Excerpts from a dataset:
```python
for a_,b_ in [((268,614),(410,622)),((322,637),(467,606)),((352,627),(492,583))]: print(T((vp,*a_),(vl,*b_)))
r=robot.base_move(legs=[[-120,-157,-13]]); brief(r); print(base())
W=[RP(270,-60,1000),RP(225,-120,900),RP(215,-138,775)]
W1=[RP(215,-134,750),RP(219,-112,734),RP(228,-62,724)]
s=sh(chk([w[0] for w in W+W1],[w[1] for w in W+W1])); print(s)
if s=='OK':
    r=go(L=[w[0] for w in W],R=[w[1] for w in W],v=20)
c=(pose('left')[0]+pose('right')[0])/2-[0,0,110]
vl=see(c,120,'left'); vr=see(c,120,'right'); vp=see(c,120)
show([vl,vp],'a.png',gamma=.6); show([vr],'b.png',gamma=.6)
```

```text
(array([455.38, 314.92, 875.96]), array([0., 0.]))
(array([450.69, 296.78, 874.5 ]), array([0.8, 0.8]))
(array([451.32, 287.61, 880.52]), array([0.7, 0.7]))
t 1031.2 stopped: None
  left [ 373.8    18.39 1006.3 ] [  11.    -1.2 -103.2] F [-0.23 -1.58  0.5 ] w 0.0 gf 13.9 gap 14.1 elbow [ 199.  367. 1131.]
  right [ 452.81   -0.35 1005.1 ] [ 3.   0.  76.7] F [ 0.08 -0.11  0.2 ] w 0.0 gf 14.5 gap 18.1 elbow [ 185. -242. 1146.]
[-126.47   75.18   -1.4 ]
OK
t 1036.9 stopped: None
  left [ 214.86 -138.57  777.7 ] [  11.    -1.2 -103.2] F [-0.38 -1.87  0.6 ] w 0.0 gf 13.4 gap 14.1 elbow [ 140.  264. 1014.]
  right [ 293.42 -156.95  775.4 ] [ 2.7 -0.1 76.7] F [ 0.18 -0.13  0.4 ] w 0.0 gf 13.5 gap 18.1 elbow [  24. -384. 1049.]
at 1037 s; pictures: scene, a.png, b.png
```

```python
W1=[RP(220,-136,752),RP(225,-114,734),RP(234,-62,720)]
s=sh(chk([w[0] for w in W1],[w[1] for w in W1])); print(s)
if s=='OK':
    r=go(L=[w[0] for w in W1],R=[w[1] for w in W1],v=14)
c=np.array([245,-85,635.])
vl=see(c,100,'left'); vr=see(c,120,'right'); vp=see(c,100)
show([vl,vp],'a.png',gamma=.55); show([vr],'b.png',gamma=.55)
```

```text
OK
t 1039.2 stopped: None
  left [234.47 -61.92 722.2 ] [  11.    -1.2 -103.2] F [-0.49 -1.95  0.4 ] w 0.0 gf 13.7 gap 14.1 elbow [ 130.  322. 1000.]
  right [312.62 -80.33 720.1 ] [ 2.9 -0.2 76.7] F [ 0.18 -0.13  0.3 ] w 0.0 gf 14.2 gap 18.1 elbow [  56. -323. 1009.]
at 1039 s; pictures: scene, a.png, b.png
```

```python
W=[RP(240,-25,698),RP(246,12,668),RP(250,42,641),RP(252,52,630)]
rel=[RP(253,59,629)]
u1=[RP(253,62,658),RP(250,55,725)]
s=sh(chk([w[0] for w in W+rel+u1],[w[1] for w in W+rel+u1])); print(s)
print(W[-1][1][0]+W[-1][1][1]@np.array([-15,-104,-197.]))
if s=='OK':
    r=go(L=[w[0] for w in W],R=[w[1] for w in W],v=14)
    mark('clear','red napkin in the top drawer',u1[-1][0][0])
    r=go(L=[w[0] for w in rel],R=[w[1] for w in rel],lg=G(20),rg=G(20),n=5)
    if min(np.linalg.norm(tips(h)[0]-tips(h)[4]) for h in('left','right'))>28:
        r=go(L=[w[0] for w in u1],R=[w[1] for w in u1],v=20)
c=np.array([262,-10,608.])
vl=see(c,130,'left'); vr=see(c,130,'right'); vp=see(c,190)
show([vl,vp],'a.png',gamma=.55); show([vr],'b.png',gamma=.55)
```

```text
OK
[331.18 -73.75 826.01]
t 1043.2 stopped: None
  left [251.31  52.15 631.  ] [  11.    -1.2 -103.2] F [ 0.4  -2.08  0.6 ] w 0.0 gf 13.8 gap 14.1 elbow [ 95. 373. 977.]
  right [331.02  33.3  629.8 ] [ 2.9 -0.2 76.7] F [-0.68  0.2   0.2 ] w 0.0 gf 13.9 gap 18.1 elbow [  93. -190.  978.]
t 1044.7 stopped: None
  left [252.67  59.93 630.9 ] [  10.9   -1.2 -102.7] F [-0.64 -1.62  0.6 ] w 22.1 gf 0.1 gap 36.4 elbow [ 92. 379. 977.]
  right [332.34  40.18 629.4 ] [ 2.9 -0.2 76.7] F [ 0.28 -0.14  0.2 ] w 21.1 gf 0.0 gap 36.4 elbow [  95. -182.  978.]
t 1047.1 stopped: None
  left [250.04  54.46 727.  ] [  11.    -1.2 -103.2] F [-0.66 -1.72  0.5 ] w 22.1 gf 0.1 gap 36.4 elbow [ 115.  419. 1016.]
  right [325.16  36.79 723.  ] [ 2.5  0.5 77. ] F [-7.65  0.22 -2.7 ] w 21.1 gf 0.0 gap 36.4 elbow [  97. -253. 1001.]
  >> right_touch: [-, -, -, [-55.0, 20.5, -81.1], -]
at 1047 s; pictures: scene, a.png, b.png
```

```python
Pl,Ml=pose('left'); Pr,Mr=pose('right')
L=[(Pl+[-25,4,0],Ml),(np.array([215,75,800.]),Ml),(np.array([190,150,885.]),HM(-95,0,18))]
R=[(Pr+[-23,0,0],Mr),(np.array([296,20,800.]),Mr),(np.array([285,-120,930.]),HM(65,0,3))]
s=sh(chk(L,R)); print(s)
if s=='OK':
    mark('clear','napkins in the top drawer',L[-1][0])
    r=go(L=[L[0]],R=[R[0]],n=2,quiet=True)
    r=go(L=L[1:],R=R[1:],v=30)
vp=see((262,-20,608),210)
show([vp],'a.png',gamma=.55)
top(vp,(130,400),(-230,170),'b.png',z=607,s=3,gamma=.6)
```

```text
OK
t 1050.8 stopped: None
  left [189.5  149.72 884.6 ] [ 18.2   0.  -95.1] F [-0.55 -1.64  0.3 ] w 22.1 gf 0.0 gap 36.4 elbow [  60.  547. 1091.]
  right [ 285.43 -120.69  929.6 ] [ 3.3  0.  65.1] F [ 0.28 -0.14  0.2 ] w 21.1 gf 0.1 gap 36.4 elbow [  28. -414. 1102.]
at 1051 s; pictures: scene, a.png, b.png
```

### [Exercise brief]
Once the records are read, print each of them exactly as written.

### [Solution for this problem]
```python
for a_,b_ in [((268,614),(410,622)),((322,637),(467,606)),((352,627),(492,583))]: print(T((vp,*a_),(vl,*b_)))
r=robot.base_move(legs=[[-120,-157,-13]]); brief(r); print(base())
W=[RP(270,-60,1000),RP(225,-120,900),RP(215,-138,775)]
W1=[RP(215,-134,750),RP(219,-112,734),RP(228,-62,724)]
s=sh(chk([w[0] for w in W+W1],[w[1] for w in W+W1])); print(s)
if s=='OK':
    r=go(L=[w[0] for w in W],R=[w[1] for w in W],v=20)
c=(pose('left')[0]+pose('right')[0])/2-[0,0,110]
vl=see(c,120,'left'); vr=see(c,120,'right'); vp=see(c,120)
show([vl,vp],'a.png',gamma=.6); show([vr],'b.png',gamma=.6)
```

```text
(array([455.38, 314.92, 875.96]), array([0., 0.]))
(array([450.69, 296.78, 874.5 ]), array([0.8, 0.8]))
(array([451.32, 287.61, 880.52]), array([0.7, 0.7]))
t 1031.2 stopped: None
  left [ 373.8    18.39 1006.3 ] [  11.    -1.2 -103.2] F [-0.23 -1.58  0.5 ] w 0.0 gf 13.9 gap 14.1 elbow [ 199.  367. 1131.]
  right [ 452.81   -0.35 1005.1 ] [ 3.   0.  76.7] F [ 0.08 -0.11  0.2 ] w 0.0 gf 14.5 gap 18.1 elbow [ 185. -242. 1146.]
[-126.47   75.18   -1.4 ]
OK
t 1036.9 stopped: None
  left [ 214.86 -138.57  777.7 ] [  11.    -1.2 -103.2] F [-0.38 -1.87  0.6 ] w 0.0 gf 13.4 gap 14.1 elbow [ 140.  264. 1014.]
  right [ 293.42 -156.95  775.4 ] [ 2.7 -0.1 76.7] F [ 0.18 -0.13  0.4 ] w 0.0 gf 13.5 gap 18.1 elbow [  24. -384. 1049.]
at 1037 s; pictures: scene, a.png, b.png
```

```python
W1=[RP(220,-136,752),RP(225,-114,734),RP(234,-62,720)]
s=sh(chk([w[0] for w in W1],[w[1] for w in W1])); print(s)
if s=='OK':
    r=go(L=[w[0] for w in W1],R=[w[1] for w in W1],v=14)
c=np.array([245,-85,635.])
vl=see(c,100,'left'); vr=see(c,120,'right'); vp=see(c,100)
show([vl,vp],'a.png',gamma=.55); show([vr],'b.png',gamma=.55)
```

```text
OK
t 1039.2 stopped: None
  left [234.47 -61.92 722.2 ] [  11.    -1.2 -103.2] F [-0.49 -1.95  0.4 ] w 0.0 gf 13.7 gap 14.1 elbow [ 130.  322. 1000.]
  right [312.62 -80.33 720.1 ] [ 2.9 -0.2 76.7] F [ 0.18 -0.13  0.3 ] w 0.0 gf 14.2 gap 18.1 elbow [  56. -323. 1009.]
at 1039 s; pictures: scene, a.png, b.png
```

```python
W=[RP(240,-25,698),RP(246,12,668),RP(250,42,641),RP(252,52,630)]
rel=[RP(253,59,629)]
u1=[RP(253,62,658),RP(250,55,725)]
s=sh(chk([w[0] for w in W+rel+u1],[w[1] for w in W+rel+u1])); print(s)
print(W[-1][1][0]+W[-1][1][1]@np.array([-15,-104,-197.]))
if s=='OK':
    r=go(L=[w[0] for w in W],R=[w[1] for w in W],v=14)
    mark('clear','red napkin in the top drawer',u1[-1][0][0])
    r=go(L=[w[0] for w in rel],R=[w[1] for w in rel],lg=G(20),rg=G(20),n=5)
    if min(np.linalg.norm(tips(h)[0]-tips(h)[4]) for h in('left','right'))>28:
        r=go(L=[w[0] for w in u1],R=[w[1] for w in u1],v=20)
c=np.array([262,-10,608.])
vl=see(c,130,'left'); vr=see(c,130,'right'); vp=see(c,190)
show([vl,vp],'a.png',gamma=.55); show([vr],'b.png',gamma=.55)
```

```text
OK
[331.18 -73.75 826.01]
t 1043.2 stopped: None
  left [251.31  52.15 631.  ] [  11.    -1.2 -103.2] F [ 0.4  -2.08  0.6 ] w 0.0 gf 13.8 gap 14.1 elbow [ 95. 373. 977.]
  right [331.02  33.3  629.8 ] [ 2.9 -0.2 76.7] F [-0.68  0.2   0.2 ] w 0.0 gf 13.9 gap 18.1 elbow [  93. -190.  978.]
t 1044.7 stopped: None
  left [252.67  59.93 630.9 ] [  10.9   -1.2 -102.7] F [-0.64 -1.62  0.6 ] w 22.1 gf 0.1 gap 36.4 elbow [ 92. 379. 977.]
  right [332.34  40.18 629.4 ] [ 2.9 -0.2 76.7] F [ 0.28 -0.14  0.2 ] w 21.1 gf 0.0 gap 36.4 elbow [  95. -182.  978.]
t 1047.1 stopped: None
  left [250.04  54.46 727.  ] [  11.    -1.2 -103.2] F [-0.66 -1.72  0.5 ] w 22.1 gf 0.1 gap 36.4 elbow [ 115.  419. 1016.]
  right [325.16  36.79 723.  ] [ 2.5  0.5 77. ] F [-7.65  0.22 -2.7 ] w 21.1 gf 0.0 gap 36.4 elbow [  97. -253. 1001.]
  >> right_touch: [-, -, -, [-55.0, 20.5, -81.1], -]
at 1047 s; pictures: scene, a.png, b.png
```

```python
Pl,Ml=pose('left'); Pr,Mr=pose('right')
L=[(Pl+[-25,4,0],Ml),(np.array([215,75,800.]),Ml),(np.array([190,150,885.]),HM(-95,0,18))]
R=[(Pr+[-23,0,0],Mr),(np.array([296,20,800.]),Mr),(np.array([285,-120,930.]),HM(65,0,3))]
s=sh(chk(L,R)); print(s)
if s=='OK':
    mark('clear','napkins in the top drawer',L[-1][0])
    r=go(L=[L[0]],R=[R[0]],n=2,quiet=True)
    r=go(L=L[1:],R=R[1:],v=30)
vp=see((262,-20,608),210)
show([vp],'a.png',gamma=.55)
top(vp,(130,400),(-230,170),'b.png',z=607,s=3,gamma=.6)
```

```text
OK
t 1050.8 stopped: None
  left [189.5  149.72 884.6 ] [ 18.2   0.  -95.1] F [-0.55 -1.64  0.3 ] w 22.1 gf 0.0 gap 36.4 elbow [  60.  547. 1091.]
  right [ 285.43 -120.69  929.6 ] [ 3.3  0.  65.1] F [ 0.28 -0.14  0.2 ] w 21.1 gf 0.1 gap 36.4 elbow [  28. -414. 1102.]
at 1051 s; pictures: scene, a.png, b.png
```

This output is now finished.